To ensure an ample supply of spare strings is on hand at all times, a musician is usually obliged to port around a sufficient supply of spare strings, which is cumbersome. For instance, if a guitar has six strings, a musician may find it advantageous to carry around at least a dozen spare strings—two spare strings per string. In many instances, each string is sold separately. To avoid kinking the strings, the strings are usually packaged without folds. So, having to keep on hand and port around dozens of separate strings of different sizes at all times is often cumbersome.
To address the above-discussed deficiencies of the prior art, this invention, provides a string-replacement assembly for musical instruments, such as guitars and related instruments.
In one embodiment, the string-replacement assembly is located within an inner cavity of a body of a guitar. The assembly includes a plurality of cartridges each configured to contain a supply of replacement string therein, which corresponds to a particular gauge of string for the guitar. Each supply of replacement string is rotatably mounted within each cartridge. A free end of each supply of the replacement string can be threaded through an exit opening in the body of the guitar for installation on the topside of the guitar in a playing position. When a string mounted on the topside of the guitar is broken or requires replacement, a desired portion (e.g., a desired length) of the string may be removed, such as by cutting it. A remaining portion of the supply of the replacement string may be readily advanced from a corresponding cartridge to a desired length, and installed on the topside of the guitar to replace the removed portion of the string.
In one embodiment, a locking device, located on the topside of the body of the guitar or within an inner cavity of a body of a guitar, is configured to selectively prevent the replacement string from advancing or moving backwards, once a portion of the string is installed on the topside of the guitar in a playing position. When it is desired to advance the replacement string, the string may be disengaged from the locking device to permit the string to advance out of a cartridge. Alternatively, the locking device itself may be configured to permit the string to readily pass through the locking device, when in an unlocked mode, so as to readily advance the replacement string from the inner cavity of the body of the guitar to a suitable position for installation on the topside of the guitar in a playing position.

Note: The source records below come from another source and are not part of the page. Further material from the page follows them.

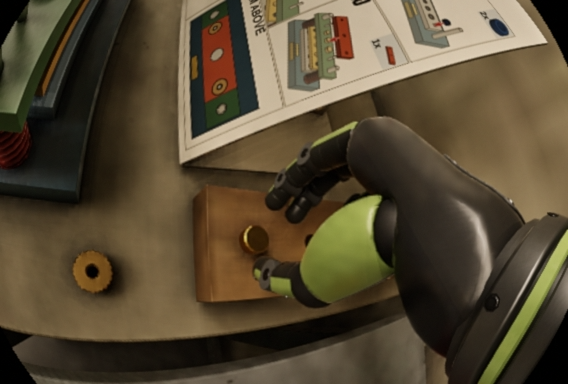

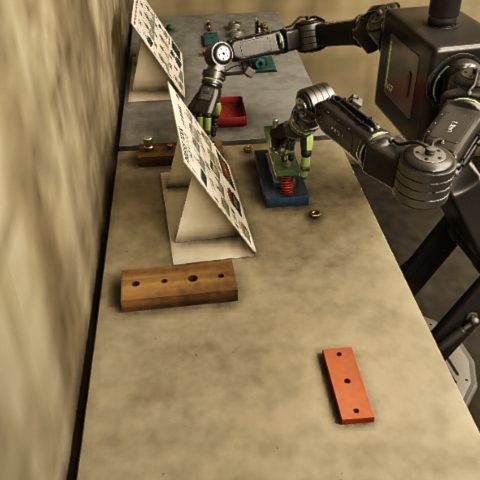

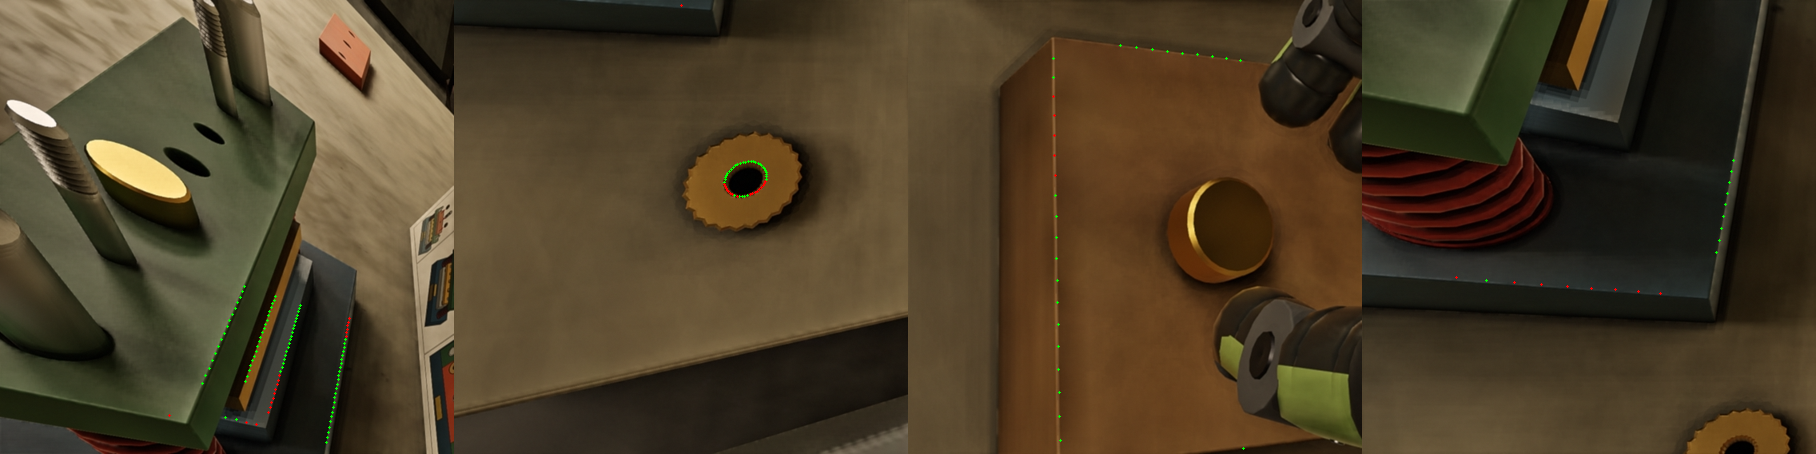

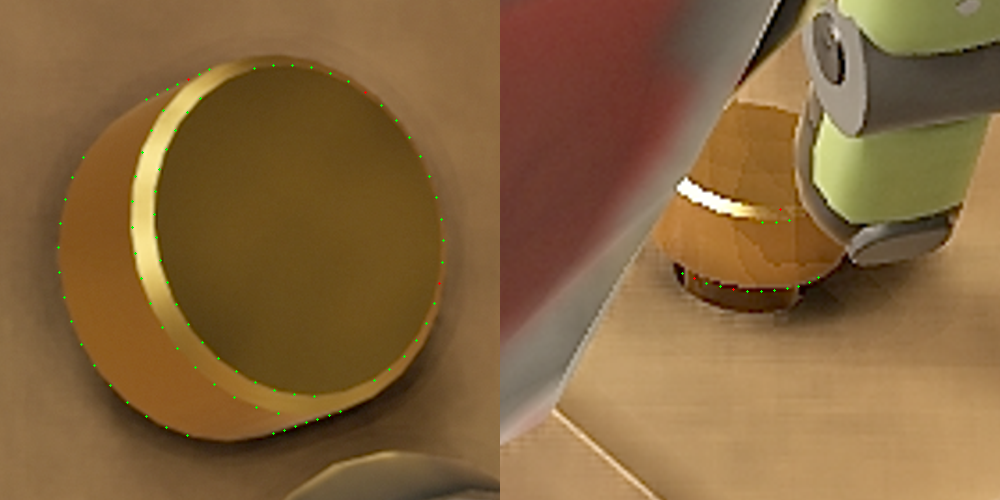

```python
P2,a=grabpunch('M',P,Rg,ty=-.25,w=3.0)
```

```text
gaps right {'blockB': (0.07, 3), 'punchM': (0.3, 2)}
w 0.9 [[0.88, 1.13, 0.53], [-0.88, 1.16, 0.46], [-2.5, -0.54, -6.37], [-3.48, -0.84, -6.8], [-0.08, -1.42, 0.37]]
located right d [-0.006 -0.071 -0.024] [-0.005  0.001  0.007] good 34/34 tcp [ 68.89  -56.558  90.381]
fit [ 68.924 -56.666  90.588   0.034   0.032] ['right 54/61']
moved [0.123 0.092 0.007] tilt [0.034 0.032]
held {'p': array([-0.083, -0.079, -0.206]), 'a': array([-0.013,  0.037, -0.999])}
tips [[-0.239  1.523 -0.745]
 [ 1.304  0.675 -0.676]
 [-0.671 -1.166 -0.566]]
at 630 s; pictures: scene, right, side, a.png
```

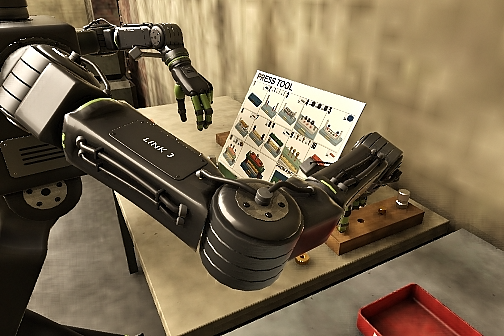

In one embodiment, each cartridge contains a complementary pair of opposing spools each with individual axles configured to freely rotate. Each complementary pair of opposing spools is also configured to have at least one replacement string (or several-full lengths of replacement string) wound thereon for eventual installation on the guitar, in the event a string mounted in a playing position on the guitar is broken, or requires replacement. The assembly includes a means for fastening each cartridge within an inner cavity of the guitar.
In one embodiment, each of the complementary pairs of opposing spools is removably coupled to a housing comprising the assembly. This feature permits a roll of replacement string to be installed in the instrument, when exhausted from a spool. In one embodiment, each cartridge may be connected and disconnected from the assembly independently of the other cartridges.
The foregoing outlines embodiments of the invention so that those skilled in the relevant art may better understand the detailed description that follows. Additional embodiments and details will be described hereinafter. Those skilled in the relevant art should appreciate that they can readily use any of these disclosed embodiments as a basis for designing or modifying other structures or functions for carrying out the invention, without departing from the spirit and scope of the invention.
The detailed description is explained with reference to the accompanying figures. In the figures, the left-most digit(s) of a reference number identifies the figure in which the reference number first appears. The figures are not drawn to scale.
As used herein, the term “guitar” refers to a class of fretted-string instruments that may include acoustic or electric guitars, banjos, electric fiddles, or other related-string instruments.
The term “axle” or “shaft” is used interchangeability and refer to a central member around which a spool, or similar device rotates. Alternatively, the central member, itself, may rotate permitting with the spool or similar device attached thereto to rotate with axle or shaft.
The term “playing position” refers to a string being anchored in place on a topside of a guitar, usually between a bridge and headstock of a guitar, and is in condition for playing by a musician.
The term “topside” refers to a front (string side) of the guitar.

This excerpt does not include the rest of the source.